Worrying about being a worrier?

Kate Ellison 1 June 2015

We all know that one friend who is the special type of worrier; the type who, even when there is nothing to worry about, is worried about the absence of worry and spends time worrying about the amount of time dedicated to worrying. They have convinced themselves that they haven’t done anything with their lives yet they wrestle with cutting down their CV every time they review it. They are the perfectionist personified. I’m not necessarily saying (admitting) that I am that friend (other side of me), I’m just saying that I happen to experience this particular phenomenon regularly.

It’s a pet hate of mine when people either trivialise anxiety (‘oh, everyone gets nervous, it’s natural’) or equally when they jump to extreme conclusions (‘if someone is anxious, they could be a danger to others and seriously hurt them’). So as a lover of lists, here are just a few of the psychological and physical symptoms which you can check against and hopefully seek some comfort in, knowing that you’re not the only one experiencing any of them…

 

Some psychological symptoms:

– Concentration difficulties

– Difficulties organising thoughts

– Hearing negative self-talk

– Experiencing feelings of dread and imminent danger

– Ruminating over things that have happened even though you can’t change or control them

– Narrowing of perspective

 

Some physical symptoms:

– Feeling faint or a bit dizzy

– Feeling very thirsty or like you have a lump in your throat

– Needing the toilet more than usual

– Feeling tearful or crying

– Rapid heartbeat (feeling you are having a heart attack)

 

Anxiety is on a spectrum and can be debilitating for a person irrespective of the amount of time it was experienced and the number of times it has occurred. The average anxiety attack lasts for approximately 10 minutes and people can be diagnosed with anxiety disorders which occur only in a year or they can re-occur in a person’s life if triggered by other circumstances. We all have our own triggers, our own outlook on how we want things to be and importantly, our own coping strategies. Here are some of mine, but take time to consider your own:

Exercise – Being anxious is physically tiring so try wearing yourself out in a positive way. It will help you get a better night’s sleep and naturally makes you hungry to replace the energy expended. It doesn’t have to be too rigorous, even just 15-20 minutes of walking around your college garden can help you refresh and get ready for another round of revision.

Reading travel and Features articles – A lot of degrees require a lot of reading so maybe you feel too guilty to read entire novels when you should be quoting Shakespeare or learning how to keep planes in the air which is fair enough, but that doesn’t mean you can’t still read about things that make you happy.

Looking at holiday photos – Anxiety can often produce a spiral of thoughts, and if negative, this can be debilitating in terms of work. So if you can get in there and try to interrupt these thoughts with intense, positive memories, then you can switch the spiral’s direction to up.

The Comfort Zone – Friend or Foe?

Friend: Sometimes to reduce feelings of anxiety, you need to do things that might not seem terribly exciting or are really different to usual but that you know are guaranteed to make you feel happy and warm. Buy the special tea you saw in Whittard’s as a little treat, plan in time to go on Skype and speak to your family, plan in time to go out for a quick lunch with your friend, watch TV so bad that it’s good for a bit of light entertainment.

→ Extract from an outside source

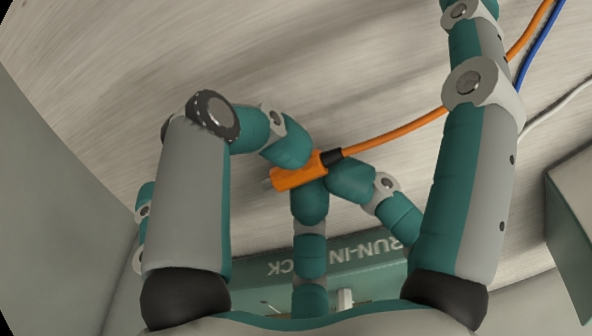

Foe: Getting comfortable with being outside of your comfort zone – There’s something hugely liberating about overcoming something or doing something that wasn’t as bad as you dreamed it would be. After all, people do multiple degrees, watch crime dramas to relax and engage in adventurous sports to help them feel alive. So once in a while, do something that is a milestone. Maybe work up to it, maybe only go with someone you wholly trust, but do it for yourself to show yourself what you’re capable of.

 

Some of my most anxious friends (and I mean my actual friends, not aforementioned ‘friend’) are literally the most thoughtful, kind, protective people I have ever met. They’re other-oriented, always trying to keep people happy and they are reliable because they hate uncertainty and letting others down. Anxiety is fascinating because it’s something we all are predisposed to just by being human and having foresight and a sympathetic nervous system yet is something we can have control over, it can be managed and more often than not, anxiety itself can be a redemptive and life-saving trait.